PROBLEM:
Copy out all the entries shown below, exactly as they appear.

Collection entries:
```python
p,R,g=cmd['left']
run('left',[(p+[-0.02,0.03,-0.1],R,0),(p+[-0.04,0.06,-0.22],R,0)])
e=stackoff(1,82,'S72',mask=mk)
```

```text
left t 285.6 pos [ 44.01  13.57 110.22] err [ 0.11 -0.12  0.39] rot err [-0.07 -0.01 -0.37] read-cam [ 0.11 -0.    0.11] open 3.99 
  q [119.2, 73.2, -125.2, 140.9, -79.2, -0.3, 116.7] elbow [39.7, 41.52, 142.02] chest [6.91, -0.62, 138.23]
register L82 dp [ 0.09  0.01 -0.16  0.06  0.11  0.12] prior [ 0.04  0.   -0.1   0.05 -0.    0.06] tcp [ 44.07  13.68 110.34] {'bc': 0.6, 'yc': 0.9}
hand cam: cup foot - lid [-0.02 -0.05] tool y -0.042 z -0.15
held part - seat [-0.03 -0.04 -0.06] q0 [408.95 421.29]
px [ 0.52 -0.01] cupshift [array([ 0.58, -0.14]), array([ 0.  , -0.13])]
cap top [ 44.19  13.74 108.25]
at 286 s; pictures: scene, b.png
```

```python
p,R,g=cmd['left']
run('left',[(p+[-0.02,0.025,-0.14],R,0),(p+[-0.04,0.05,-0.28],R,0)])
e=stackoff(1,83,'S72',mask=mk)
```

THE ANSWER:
```python
p,R,g=cmd['left']
run('left',[(p+[-0.02,0.03,-0.1],R,0),(p+[-0.04,0.06,-0.22],R,0)])
e=stackoff(1,82,'S72',mask=mk)
```

```text
left t 285.6 pos [ 44.01  13.57 110.22] err [ 0.11 -0.12  0.39] rot err [-0.07 -0.01 -0.37] read-cam [ 0.11 -0.    0.11] open 3.99 
  q [119.2, 73.2, -125.2, 140.9, -79.2, -0.3, 116.7] elbow [39.7, 41.52, 142.02] chest [6.91, -0.62, 138.23]
register L82 dp [ 0.09  0.01 -0.16  0.06  0.11  0.12] prior [ 0.04  0.   -0.1   0.05 -0.    0.06] tcp [ 44.07  13.68 110.34] {'bc': 0.6, 'yc': 0.9}
hand cam: cup foot - lid [-0.02 -0.05] tool y -0.042 z -0.15
held part - seat [-0.03 -0.04 -0.06] q0 [408.95 421.29]
px [ 0.52 -0.01] cupshift [array([ 0.58, -0.14]), array([ 0.  , -0.13])]
cap top [ 44.19  13.74 108.25]
at 286 s; pictures: scene, b.png
```

```python
p,R,g=cmd['left']
run('left',[(p+[-0.02,0.025,-0.14],R,0),(p+[-0.04,0.05,-0.28],R,0)])
e=stackoff(1,83,'S72',mask=mk)
```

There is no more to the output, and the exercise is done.